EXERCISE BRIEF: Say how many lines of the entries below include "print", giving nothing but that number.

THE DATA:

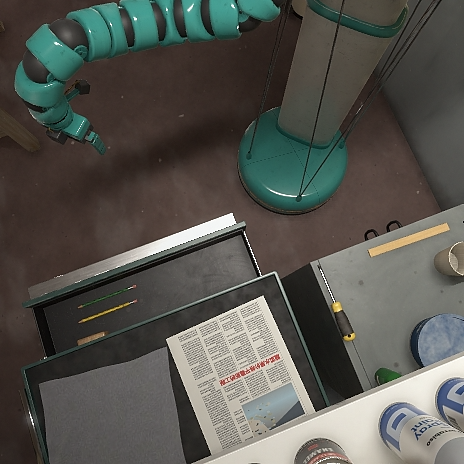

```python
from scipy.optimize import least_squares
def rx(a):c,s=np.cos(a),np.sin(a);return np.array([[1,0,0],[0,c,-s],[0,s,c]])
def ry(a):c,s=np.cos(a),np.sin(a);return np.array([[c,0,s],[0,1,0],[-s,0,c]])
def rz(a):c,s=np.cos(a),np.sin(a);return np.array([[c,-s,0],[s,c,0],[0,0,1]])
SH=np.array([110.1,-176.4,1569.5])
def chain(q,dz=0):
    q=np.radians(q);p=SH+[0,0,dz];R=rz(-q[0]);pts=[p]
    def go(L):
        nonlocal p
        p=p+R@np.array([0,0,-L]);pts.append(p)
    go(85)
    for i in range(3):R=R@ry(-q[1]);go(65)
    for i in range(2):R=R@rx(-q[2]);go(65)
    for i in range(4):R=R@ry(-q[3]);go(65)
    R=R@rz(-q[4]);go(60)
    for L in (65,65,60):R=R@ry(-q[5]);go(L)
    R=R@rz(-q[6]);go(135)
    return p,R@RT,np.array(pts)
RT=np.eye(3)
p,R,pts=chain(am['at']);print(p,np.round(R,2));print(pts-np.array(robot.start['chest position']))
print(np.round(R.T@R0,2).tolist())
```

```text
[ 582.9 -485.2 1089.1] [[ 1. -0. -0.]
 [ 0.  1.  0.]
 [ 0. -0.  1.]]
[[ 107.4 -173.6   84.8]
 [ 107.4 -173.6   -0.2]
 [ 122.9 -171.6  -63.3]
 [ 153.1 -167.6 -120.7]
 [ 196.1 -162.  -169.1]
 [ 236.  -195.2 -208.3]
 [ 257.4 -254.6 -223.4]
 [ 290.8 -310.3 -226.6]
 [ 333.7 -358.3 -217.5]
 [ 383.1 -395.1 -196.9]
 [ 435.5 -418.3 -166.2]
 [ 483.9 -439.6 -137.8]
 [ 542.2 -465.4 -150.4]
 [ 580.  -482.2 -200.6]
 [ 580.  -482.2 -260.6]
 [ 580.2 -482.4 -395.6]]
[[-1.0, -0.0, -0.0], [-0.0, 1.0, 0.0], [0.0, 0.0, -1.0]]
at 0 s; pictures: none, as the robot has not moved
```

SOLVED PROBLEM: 2